Faremiz Tao, hesapta, bir parkta gördüğü tavus kuşunun, onun adını sayıkladığını duyuyor eşten dosttan. Sevgi garibanı Tao muhtaç olduğu kuvveti Tavus kuşunun asil tüylerinde aramak için onu takibe alıyor. Ancak gel gör ki; tavus kuşunun Tao’yu salladığı yok. Fena çuvallayan Tao, bu kez de ona adını kimin söylediğine kafayı takıyor ve neredeyse hayatını bu sırrı çözmeye adayarak yaşıyor. Tayfası Simon, Saymın, Dafne ve Eli’yle birlikte karın doyurmak, izmarit ziftlenmek, arada sırada alerjisi olmasına rağmen attığı iki tek yüzünden darmadağın olarak, milleti dikizleyip “dedikodu candır”ı şiar edinen ve “cangıl”daki kanunlara aşağı yukarı harfiyen uyan bir şekilde yaşayan Tao, tavus kuşu meselesi ortaya çıkınca allak bullak oluyor. Sonrasında kendini kimin ispiyonladığına dair bir soruşturmaya girişiyor. Buna da en yakınındaki kişilerden başlıyor. İhtimalleri ortaya döküp eliminasyon yöntemiyle aradığı kişi bulmaya çalışırken sıra Saymın sayesinde aralarında olan Eli’ye geldiğinde iki durup düşünüyor. Zira Eli, Tao’ya göre yapmacık, “entel”, uyuz bir tip. Tao, durumdan emin olunca bunu neden yaptığını öğrenmek için Eli’nin evine gidiyor. Ve Tao için her şeyin başlangıcı olacak olaylar silsilesinin kilidi de Eli’nin evinde yaşananlarla birlikte açılıyor. Mevzuya okuru çok fazla müdahil etmek istemediğim için bu yaşananları okurun merakına bırakıp kitabı toparlamaya geçiyorum.
Dilek Karen’in, “Tao’nun Gözyaşları”nı, hayatında epey bir mesai harcadığı alanlardan faydalanarak çıkardığını kitabın neredeyse bütününe yayılan hâlinden anlayabiliyoruz. Ancak girişin son cümlesinde değindiğim üzere, kitap sadece bu alanları kapsayan “ruha”, “öze yönelme” gibi konular üzerinden ilerlemiyor.

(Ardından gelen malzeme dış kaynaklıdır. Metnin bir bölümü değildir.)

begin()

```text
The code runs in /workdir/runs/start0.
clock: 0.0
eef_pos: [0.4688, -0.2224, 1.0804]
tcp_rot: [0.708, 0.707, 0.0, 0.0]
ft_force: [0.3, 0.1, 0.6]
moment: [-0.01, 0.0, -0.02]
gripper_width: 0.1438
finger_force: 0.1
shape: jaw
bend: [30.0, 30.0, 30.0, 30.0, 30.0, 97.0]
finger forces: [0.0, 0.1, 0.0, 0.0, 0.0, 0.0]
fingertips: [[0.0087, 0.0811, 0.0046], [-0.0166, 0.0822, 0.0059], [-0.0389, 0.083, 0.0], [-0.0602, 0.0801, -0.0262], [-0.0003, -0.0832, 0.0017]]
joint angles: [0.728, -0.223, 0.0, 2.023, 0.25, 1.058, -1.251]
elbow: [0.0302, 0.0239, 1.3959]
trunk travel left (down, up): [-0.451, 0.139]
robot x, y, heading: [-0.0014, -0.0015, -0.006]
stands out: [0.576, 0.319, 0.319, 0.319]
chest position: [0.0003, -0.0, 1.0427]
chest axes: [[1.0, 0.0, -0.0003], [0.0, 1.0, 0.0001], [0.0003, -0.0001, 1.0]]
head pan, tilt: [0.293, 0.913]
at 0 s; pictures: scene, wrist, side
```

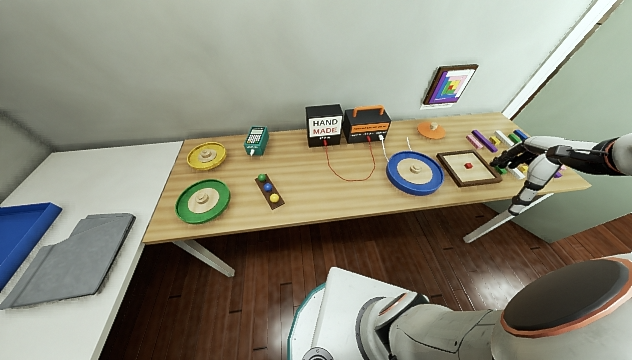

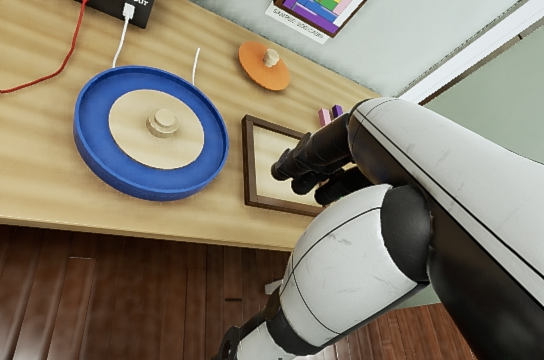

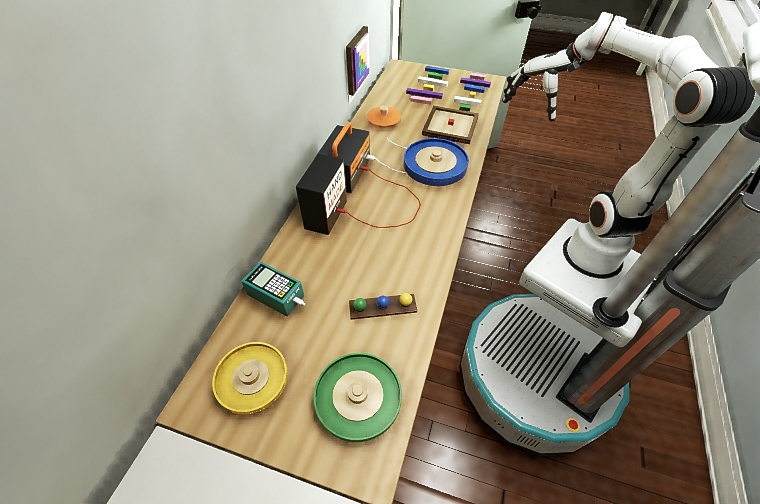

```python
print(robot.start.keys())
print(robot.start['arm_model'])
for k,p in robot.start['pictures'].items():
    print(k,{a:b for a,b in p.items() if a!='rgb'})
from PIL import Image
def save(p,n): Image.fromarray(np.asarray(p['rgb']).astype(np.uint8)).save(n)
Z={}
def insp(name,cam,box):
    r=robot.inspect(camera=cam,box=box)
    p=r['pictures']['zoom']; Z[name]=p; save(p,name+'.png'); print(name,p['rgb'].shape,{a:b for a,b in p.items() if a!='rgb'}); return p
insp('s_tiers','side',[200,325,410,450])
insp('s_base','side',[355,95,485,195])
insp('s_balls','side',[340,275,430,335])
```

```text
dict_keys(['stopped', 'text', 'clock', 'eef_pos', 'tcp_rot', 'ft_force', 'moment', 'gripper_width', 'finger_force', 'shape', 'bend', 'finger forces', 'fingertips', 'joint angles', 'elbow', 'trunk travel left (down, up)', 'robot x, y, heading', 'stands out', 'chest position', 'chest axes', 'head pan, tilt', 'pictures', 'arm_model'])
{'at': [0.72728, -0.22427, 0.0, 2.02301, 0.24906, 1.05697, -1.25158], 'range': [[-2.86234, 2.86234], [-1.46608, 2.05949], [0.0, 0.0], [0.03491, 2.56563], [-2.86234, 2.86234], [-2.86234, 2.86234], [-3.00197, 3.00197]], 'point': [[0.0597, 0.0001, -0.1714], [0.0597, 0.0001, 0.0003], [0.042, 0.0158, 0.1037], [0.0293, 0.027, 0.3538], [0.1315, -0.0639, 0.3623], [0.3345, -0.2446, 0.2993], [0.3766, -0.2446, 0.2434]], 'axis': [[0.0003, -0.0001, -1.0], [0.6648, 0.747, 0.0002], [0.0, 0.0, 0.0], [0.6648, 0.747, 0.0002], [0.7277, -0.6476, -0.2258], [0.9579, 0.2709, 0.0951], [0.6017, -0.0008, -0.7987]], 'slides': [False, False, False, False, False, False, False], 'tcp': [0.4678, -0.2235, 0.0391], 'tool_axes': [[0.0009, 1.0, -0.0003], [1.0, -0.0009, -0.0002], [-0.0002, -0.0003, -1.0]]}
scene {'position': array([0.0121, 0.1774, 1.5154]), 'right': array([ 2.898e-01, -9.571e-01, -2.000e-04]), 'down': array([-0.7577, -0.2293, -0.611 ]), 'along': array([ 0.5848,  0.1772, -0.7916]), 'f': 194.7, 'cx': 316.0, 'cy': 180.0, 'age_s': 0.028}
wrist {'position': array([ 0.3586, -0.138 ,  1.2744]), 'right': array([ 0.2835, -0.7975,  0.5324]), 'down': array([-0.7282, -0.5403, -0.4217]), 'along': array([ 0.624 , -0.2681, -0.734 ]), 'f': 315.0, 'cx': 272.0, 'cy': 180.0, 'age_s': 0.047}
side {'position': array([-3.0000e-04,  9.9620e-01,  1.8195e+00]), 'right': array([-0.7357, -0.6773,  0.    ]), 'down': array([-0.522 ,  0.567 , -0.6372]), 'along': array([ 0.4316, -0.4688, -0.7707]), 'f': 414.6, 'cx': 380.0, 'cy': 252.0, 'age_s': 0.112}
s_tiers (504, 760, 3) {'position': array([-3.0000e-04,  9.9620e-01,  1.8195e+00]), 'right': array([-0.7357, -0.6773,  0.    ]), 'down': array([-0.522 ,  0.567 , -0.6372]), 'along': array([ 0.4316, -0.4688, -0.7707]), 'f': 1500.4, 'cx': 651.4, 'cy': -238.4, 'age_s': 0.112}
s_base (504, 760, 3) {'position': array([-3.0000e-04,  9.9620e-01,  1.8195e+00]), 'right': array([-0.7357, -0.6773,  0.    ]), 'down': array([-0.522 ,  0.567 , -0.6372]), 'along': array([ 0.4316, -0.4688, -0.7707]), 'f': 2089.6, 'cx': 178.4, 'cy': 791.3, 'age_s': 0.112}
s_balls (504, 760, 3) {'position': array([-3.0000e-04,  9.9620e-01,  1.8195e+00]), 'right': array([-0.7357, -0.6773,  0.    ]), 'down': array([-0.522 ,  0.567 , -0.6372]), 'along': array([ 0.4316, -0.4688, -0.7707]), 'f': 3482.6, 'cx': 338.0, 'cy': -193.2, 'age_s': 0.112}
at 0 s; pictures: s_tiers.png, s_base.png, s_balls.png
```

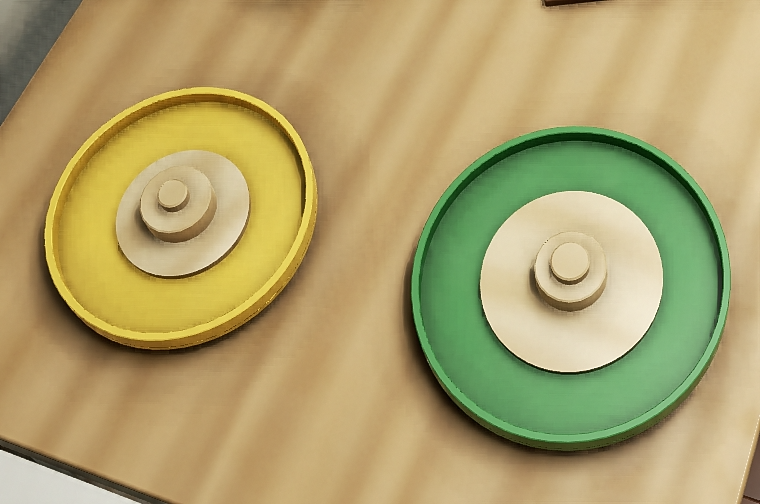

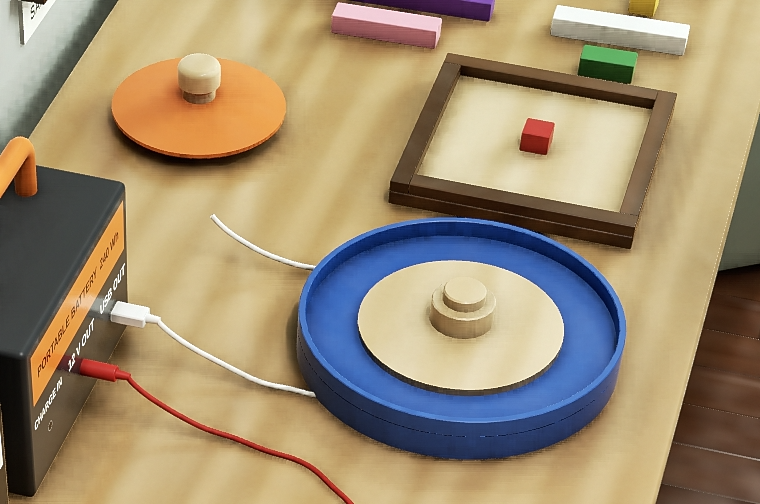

Hayvanlar âleminden, insanlar âlemine yaptığı dokundurmalarla biricik insanın zavallılığını ifşa eden Karen, romanının asıl derdini de kolayca okuyup geçiştirilecek bir anlatım biçiminin dışına çıkarak, okura bolca soru sordurarak anlatıyor. “Tao’nun Gözyaşları”, kişinin kendisiyle yüzleşmesini ve dürüstçe hesaplaşmasını, önemli olanın yola çıkmak ve “her şeyin, şimdi, şu anda” olduğunu şiar edinip hedefine buradan ulaşan bir kitap.